Why had he attacked her and not Carine? Was it, at least in part, because he’d known Carine
wouldn’t
recognize him? But he hadn’t seemed concerned that Mackenzie would. He’d even taunted her, using her name.
Why?
The telephone rang—the house’s hard line. Since she was there only temporarily, Mackenzie hadn’t bothered getting a line in her name, relying instead on her cell phone for personal calls. She picked up.
“Burning the midnight oil tonight, are you?”
It was a male voice, hoarse and unrecognizable. “Who is this?”
Click.
Did he
know
she was up late, or had he just dialed her number at random? But she remembered the wrong number she’d received at Bernadette’s lake house over the weekend. Another coincidence she didn’t like.
She grabbed her gun and ran out to the porch. Was her caller watching her, stalking her? The air smelled of rain and wet grass, and the cloud cover made for a dark night. She walked down the steps, slick from rain, and out to the driveway, listening for the sound of a car—or a man hiding in the shrubs. She wouldn’t be thinking about squirrels and wild turkeys tonight.
She walked to the end of the long driveway. Streetlights cast eerie shadows, and nearby houses had living-room lights on, their residents, no doubt, enjoying a normal evening at home. The only cars visible were parked in driveways.
Was this man watching her from a hidden, darkened car?
She returned to the house, her slip-on sneakers soaked by the time she sat at the table in the kitchen. She kicked them off and reached for her cell phone, dialing Nate Winter’s number.
“Did you and Sarah ever get crank calls here?” she asked when he picked up.
“No. What’s going on?”
She told him about the call, skipping any mention of Rook’s visit. Nate didn’t interrupt. When she finished, she decided she didn’t want to sound paranoid, and added, “It could have been anyone. I’m not suggesting it was the man who attacked me.”
Nate was silent a moment. “Do you want me to come over?”

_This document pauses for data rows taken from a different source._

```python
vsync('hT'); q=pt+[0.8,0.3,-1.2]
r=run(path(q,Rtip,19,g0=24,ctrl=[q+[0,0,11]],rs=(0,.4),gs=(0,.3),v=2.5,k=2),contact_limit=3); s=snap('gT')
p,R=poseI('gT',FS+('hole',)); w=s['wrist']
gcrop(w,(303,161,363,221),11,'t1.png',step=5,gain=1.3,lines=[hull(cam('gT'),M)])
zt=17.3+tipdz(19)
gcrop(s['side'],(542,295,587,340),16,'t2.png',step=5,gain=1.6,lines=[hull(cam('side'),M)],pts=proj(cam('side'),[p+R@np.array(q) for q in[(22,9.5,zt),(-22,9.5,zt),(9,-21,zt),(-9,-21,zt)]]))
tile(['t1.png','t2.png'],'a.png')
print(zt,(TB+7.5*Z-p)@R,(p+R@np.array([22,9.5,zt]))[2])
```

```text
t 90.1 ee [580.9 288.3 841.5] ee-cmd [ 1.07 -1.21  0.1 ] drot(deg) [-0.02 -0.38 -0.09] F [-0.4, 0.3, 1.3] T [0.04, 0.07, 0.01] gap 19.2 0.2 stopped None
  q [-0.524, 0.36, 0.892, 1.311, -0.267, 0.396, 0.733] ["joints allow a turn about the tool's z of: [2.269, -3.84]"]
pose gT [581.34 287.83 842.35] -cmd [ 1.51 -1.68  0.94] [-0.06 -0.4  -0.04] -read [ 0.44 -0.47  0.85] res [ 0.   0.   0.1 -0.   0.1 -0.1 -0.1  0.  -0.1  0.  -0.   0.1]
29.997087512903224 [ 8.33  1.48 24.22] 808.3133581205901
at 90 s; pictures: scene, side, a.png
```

“And do what? There’s nothing to be done tonight. The caller didn’t use my name. On most occasions I wouldn’t have given it a second thought.”
“Mackenzie…”
“It’s okay. Sorry to disturb you.”
“Anytime,” he said softly. “You know that. But you’ve had a rough week. You need to give yourself time—”

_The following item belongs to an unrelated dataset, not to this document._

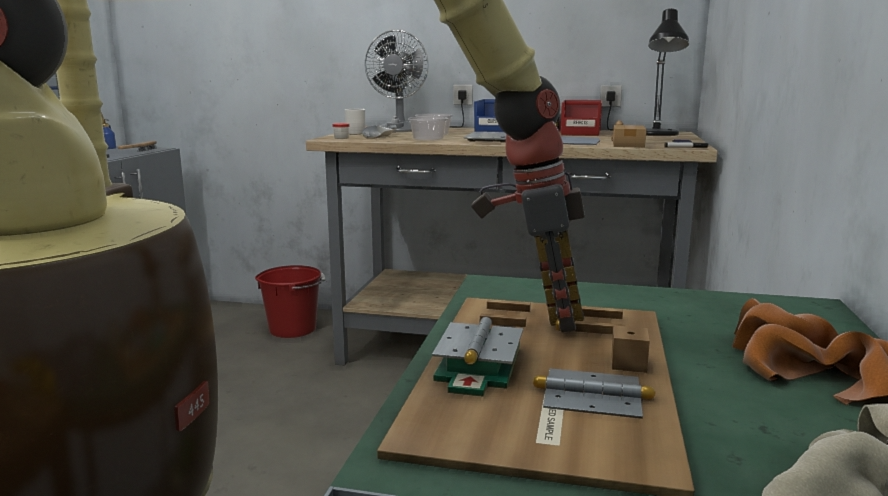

“I just want to figure out where I’ve seen the man who attacked me. We need to find him before he hurts someone else. Because he will, Nate. I know he will.”
“If he does, it won’t be your fault. It’ll be his doing and his alone.”
“I had him. I had him, and he got away.”
“Then you didn’t have him, did you?”
She sat back, stung. And yet, she thought, she appreciated Nate’s clarity—his blunt honesty. “No, I guess I didn’t.”
“Don’t be afraid to ask for help. You’re not in this thing alone. Understood?”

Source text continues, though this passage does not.